Une culture de la sécurité – ce que disent les agriculteurs ont fonctionné
Alors que les États individuels mettent en œuvre les protections des travailleurs, le recul de l'industrie suit souvent. « Ce que vous entendez tout le temps, c'est » vous ne pouvez pas le faire, vous allez tuer l'industrie « », a déclaré Maxwell de protection accrue des travailleurs. Mais ce n'est pas vrai, a-t-elle dit.
Par exemple, alors que la Fédération des US Farm Bureau et d'autres acteurs de l'industrie ont déclaré que la réduction du seuil d'heures supplémentaires à New York à 40 heures dévasterait l'industrie, le succès de la Californie dans la mise en œuvre d'une réduction du seuil similaire s'est avéré le contraire.

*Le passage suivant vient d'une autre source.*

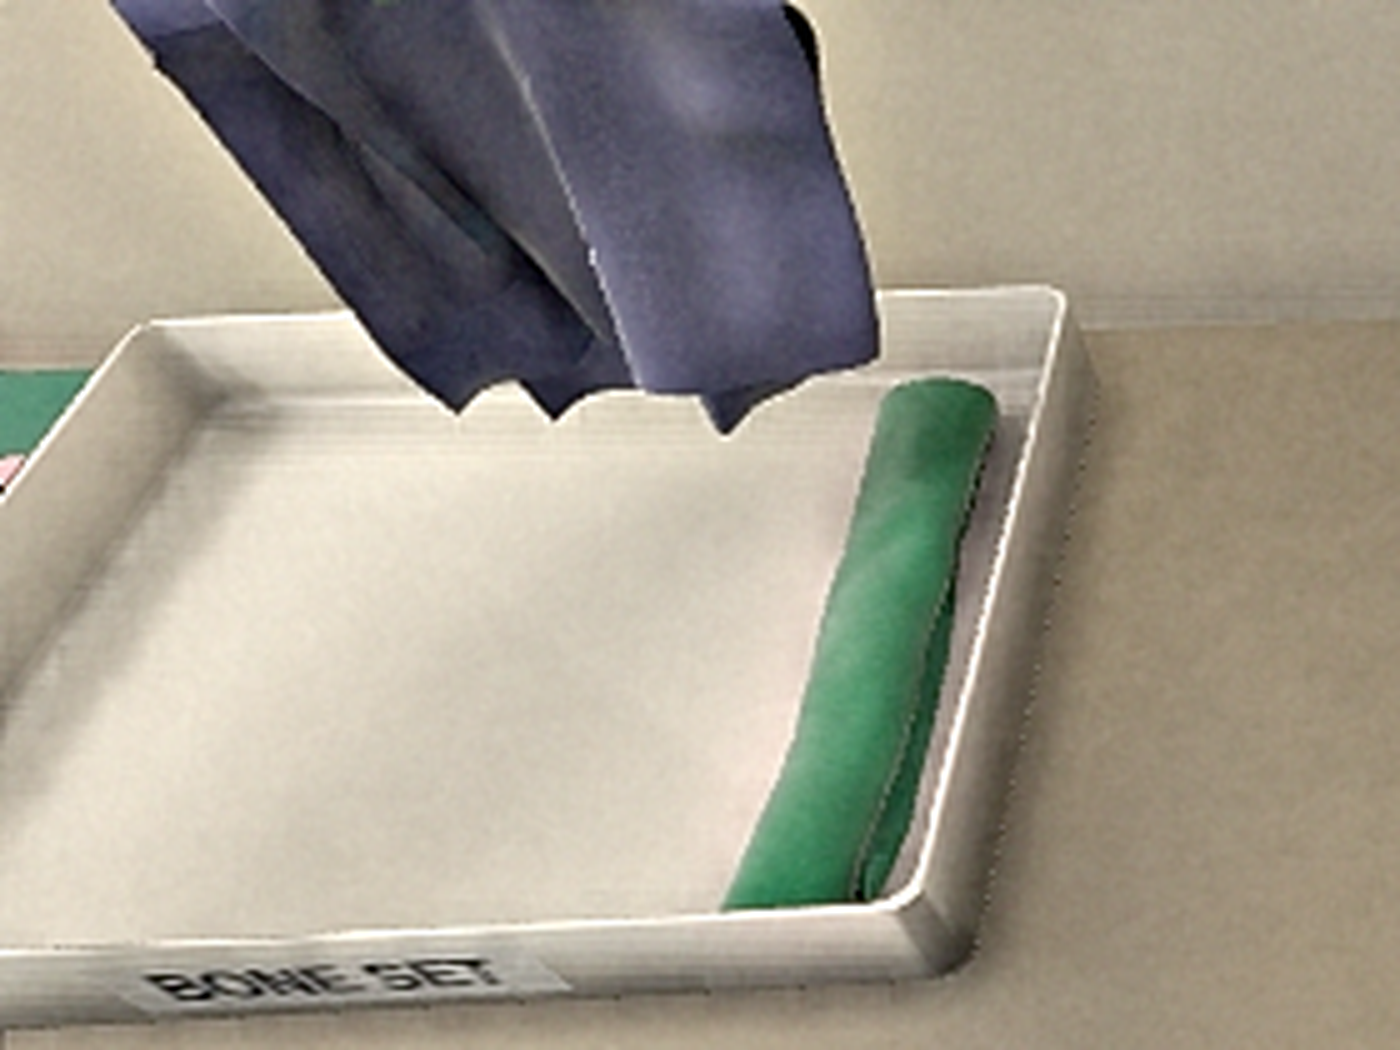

Dans une série d'audiences à New York en janvier, le succès de la Californie «nous a permis de faire l'argument de« Regardez, l'industrie agricole ne s'est pas effondrée. Nous ne voyons pas un énorme volet des fermes; nous n'avons pas vu une grande mise à pied de travailleurs », a-t-elle déclaré. «Les États évoluant sur la protection des travailleurs permet à d'autres États de montrer la preuve que l'industrie ne s'effondrera pas lorsque vous offrez une protection des travailleurs comme le lobby AG le dit.»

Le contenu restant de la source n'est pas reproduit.